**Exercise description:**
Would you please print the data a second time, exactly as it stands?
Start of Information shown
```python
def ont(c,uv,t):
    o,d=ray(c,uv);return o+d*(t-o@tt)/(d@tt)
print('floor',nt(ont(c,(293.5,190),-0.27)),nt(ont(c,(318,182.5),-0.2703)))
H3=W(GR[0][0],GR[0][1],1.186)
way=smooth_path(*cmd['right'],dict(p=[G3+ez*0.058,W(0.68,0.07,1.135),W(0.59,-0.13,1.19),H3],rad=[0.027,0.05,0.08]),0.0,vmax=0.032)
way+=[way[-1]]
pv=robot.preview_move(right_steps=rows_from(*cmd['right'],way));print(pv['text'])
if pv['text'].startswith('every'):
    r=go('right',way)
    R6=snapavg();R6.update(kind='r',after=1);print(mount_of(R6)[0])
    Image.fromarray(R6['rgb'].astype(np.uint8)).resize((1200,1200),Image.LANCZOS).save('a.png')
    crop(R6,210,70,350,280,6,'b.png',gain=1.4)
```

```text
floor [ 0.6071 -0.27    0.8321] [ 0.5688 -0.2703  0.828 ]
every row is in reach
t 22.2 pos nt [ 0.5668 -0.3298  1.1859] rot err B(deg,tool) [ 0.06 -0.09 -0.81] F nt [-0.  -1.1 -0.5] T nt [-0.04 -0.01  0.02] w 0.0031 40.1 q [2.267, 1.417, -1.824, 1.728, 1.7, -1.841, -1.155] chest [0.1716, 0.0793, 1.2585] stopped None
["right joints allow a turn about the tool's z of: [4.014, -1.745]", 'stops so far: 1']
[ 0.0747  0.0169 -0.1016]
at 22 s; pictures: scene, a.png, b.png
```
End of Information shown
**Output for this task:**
```python
def ont(c,uv,t):
    o,d=ray(c,uv);return o+d*(t-o@tt)/(d@tt)
print('floor',nt(ont(c,(293.5,190),-0.27)),nt(ont(c,(318,182.5),-0.2703)))
H3=W(GR[0][0],GR[0][1],1.186)
way=smooth_path(*cmd['right'],dict(p=[G3+ez*0.058,W(0.68,0.07,1.135),W(0.59,-0.13,1.19),H3],rad=[0.027,0.05,0.08]),0.0,vmax=0.032)
way+=[way[-1]]
pv=robot.preview_move(right_steps=rows_from(*cmd['right'],way));print(pv['text'])
if pv['text'].startswith('every'):
    r=go('right',way)
    R6=snapavg();R6.update(kind='r',after=1);print(mount_of(R6)[0])
    Image.fromarray(R6['rgb'].astype(np.uint8)).resize((1200,1200),Image.LANCZOS).save('a.png')
    crop(R6,210,70,350,280,6,'b.png',gain=1.4)
```

```text
floor [ 0.6071 -0.27    0.8321] [ 0.5688 -0.2703  0.828 ]
every row is in reach
t 22.2 pos nt [ 0.5668 -0.3298  1.1859] rot err B(deg,tool) [ 0.06 -0.09 -0.81] F nt [-0.  -1.1 -0.5] T nt [-0.04 -0.01  0.02] w 0.0031 40.1 q [2.267, 1.417, -1.824, 1.728, 1.7, -1.841, -1.155] chest [0.1716, 0.0793, 1.2585] stopped None
["right joints allow a turn about the tool's z of: [4.014, -1.745]", 'stops so far: 1']
[ 0.0747  0.0169 -0.1016]
at 22 s; pictures: scene, a.png, b.png
```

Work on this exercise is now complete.